You know how ketchup sometimes does not come out of the bottle? That is because it is too viscous for the small nozzle. Still, let’s not curse on the engineer who designed it because he had to optimize. He knows that ketchup is shear thinning (this can be seen with Collo® online) due to a small amount of added xanthene-gum. This shear thinning causes the ketchup to flow through the nozzle when you shake and squeeze the bottle. Viscosity of ketchup quickly becomes lower and had the engineer drilled a nozzle with a larger diameter you would then really have a reason to curse him. Had the chemist not added the xanthane-gum would the ketchup not stay on your french fries.

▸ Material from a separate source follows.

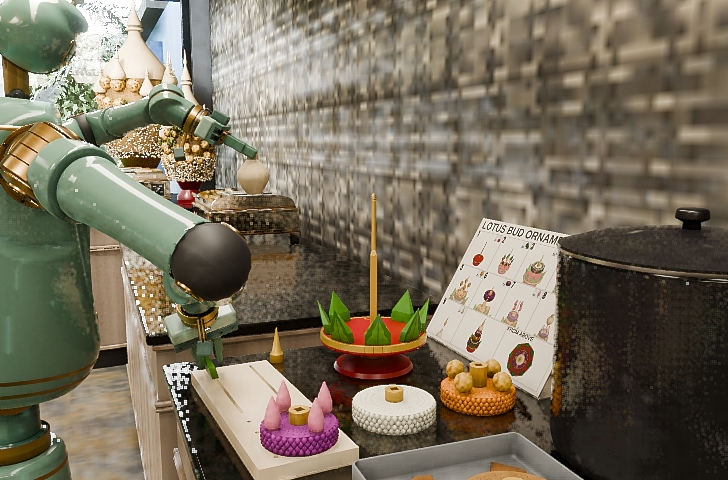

Thinning can also have a time dimension in some very special liquids such as clay slurries, this phenomenon is called thixotropy. Viscosity in thixotropic liquid decrease for a certain time that can be minutes or even hours. This is caused by breakage of bonds between such particles that take time to rebind with each other. With Collo® we can have a derived feature to measure this online.

As for the science behind why these kinds of phenomena take place there is a lot of professional research but as far I know, no one can completely explain them yet – hope we can help in this with Collo.

What Collo measures

Now that I have explained some of the basics on liquids and their viscosity, you probably realize what I mean by saying that Collo measures something beyond viscosity. My longer and more scientific answer is:

Collo sensor is a resonator that creates an electric field on the liquid and vibrates the particles and/or the molecules on them. This in turn enables us to get information online and in many cases, we can see changes that will affect the viscosity and other liquid variables before they are noticed by viscometers.

Getting down on the primary causes of viscosity can help you to understand and tailor your liquids and to react more quickly to sudden changes. So, use Collo® and don’t make too shear thinning ketchup – your customers hate that.

Dr. Matti Järveläinen

1) How much strength you use to mix with a defined sized tool
2) Mixing rate
3) See what they are from Chapter 1 in my doctoral thesis
4) The Finns can read more about this from our article in Materia.
5) As a scientist I must add a footer note saying that this is false: liquids do compress, but just a little.

Afterword: What does this matter?

Viscosity and their primary causes can be quite important in many liquids such as paint, ink, ketchup, drugs, mineral slurries, pottery, oils, and much more. But don’t take my word on it: I’ll ask about the importance of these factors from someone who works with them daily and report back in this blog later.